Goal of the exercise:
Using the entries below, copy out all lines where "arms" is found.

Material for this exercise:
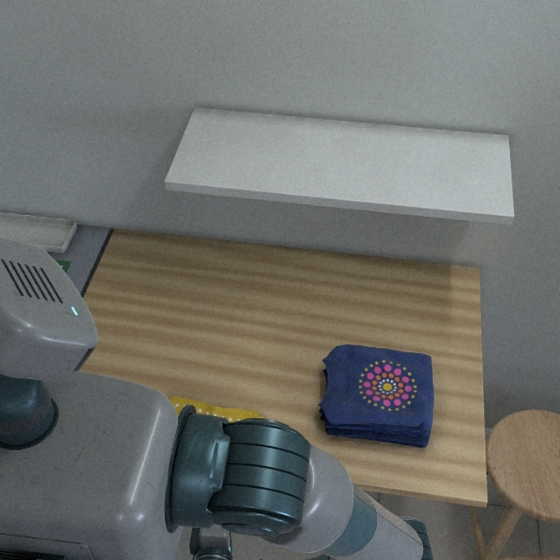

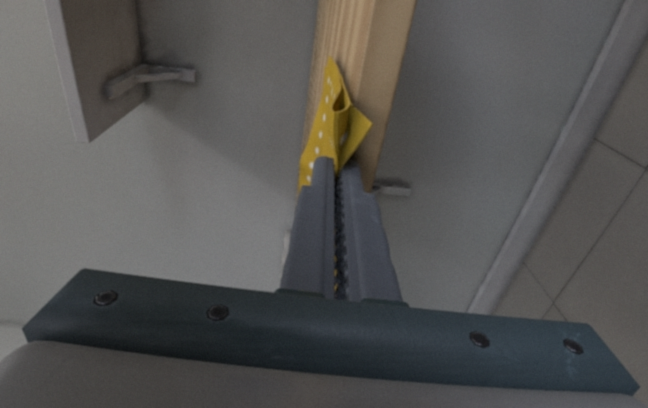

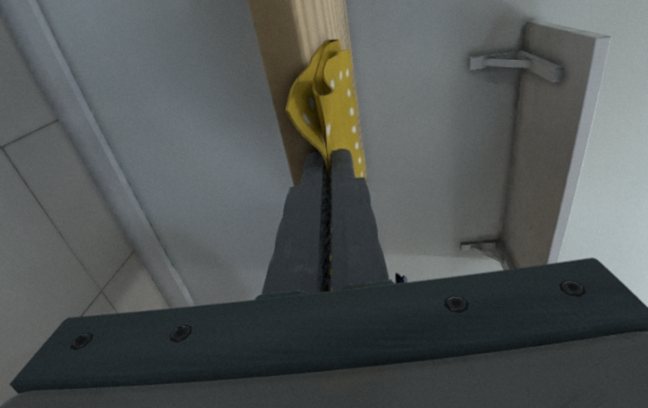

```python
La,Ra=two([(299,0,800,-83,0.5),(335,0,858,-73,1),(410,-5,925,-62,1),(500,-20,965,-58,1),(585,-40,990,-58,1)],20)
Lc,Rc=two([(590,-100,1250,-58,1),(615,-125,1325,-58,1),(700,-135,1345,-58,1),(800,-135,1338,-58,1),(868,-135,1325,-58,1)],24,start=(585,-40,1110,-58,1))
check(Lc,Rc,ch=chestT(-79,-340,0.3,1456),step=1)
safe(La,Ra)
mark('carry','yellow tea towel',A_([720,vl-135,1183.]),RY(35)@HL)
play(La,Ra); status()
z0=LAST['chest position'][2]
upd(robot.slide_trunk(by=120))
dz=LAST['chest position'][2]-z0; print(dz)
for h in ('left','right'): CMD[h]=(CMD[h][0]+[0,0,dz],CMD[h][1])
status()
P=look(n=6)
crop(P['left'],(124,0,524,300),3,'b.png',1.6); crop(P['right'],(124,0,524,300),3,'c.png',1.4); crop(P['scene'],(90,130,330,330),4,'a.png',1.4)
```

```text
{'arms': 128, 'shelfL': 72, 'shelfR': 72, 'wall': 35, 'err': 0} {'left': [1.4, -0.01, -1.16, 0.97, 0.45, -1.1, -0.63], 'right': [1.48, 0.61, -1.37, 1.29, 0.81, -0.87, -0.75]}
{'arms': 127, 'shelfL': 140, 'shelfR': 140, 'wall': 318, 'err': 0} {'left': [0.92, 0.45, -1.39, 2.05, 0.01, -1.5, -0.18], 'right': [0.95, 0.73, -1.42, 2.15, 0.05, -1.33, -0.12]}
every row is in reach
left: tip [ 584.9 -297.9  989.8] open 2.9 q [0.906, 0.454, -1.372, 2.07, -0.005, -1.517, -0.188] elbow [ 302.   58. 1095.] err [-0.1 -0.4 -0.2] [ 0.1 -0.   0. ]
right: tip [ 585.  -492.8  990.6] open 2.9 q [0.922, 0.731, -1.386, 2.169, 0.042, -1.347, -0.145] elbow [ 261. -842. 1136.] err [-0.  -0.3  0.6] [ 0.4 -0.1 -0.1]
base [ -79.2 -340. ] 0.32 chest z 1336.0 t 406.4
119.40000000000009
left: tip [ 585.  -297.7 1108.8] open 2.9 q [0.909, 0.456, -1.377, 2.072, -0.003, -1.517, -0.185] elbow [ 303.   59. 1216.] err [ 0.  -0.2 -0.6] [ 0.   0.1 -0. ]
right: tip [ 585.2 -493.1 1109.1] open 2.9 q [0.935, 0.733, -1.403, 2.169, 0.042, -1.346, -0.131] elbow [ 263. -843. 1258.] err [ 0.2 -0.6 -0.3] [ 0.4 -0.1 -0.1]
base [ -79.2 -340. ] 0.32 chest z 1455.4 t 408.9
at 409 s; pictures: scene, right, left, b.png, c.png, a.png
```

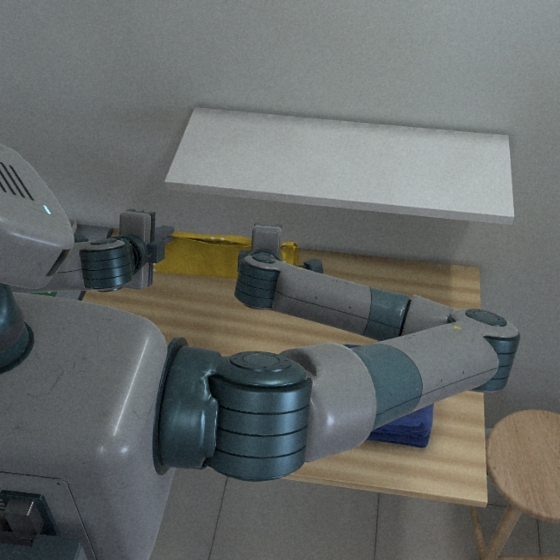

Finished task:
{'arms': 128, 'shelfL': 72, 'shelfR': 72, 'wall': 35, 'err': 0} {'left': [1.4, -0.01, -1.16, 0.97, 0.45, -1.1, -0.63], 'right': [1.48, 0.61, -1.37, 1.29, 0.81, -0.87, -0.75]}
{'arms': 127, 'shelfL': 140, 'shelfR': 140, 'wall': 318, 'err': 0} {'left': [0.92, 0.45, -1.39, 2.05, 0.01, -1.5, -0.18], 'right': [0.95, 0.73, -1.42, 2.15, 0.05, -1.33, -0.12]}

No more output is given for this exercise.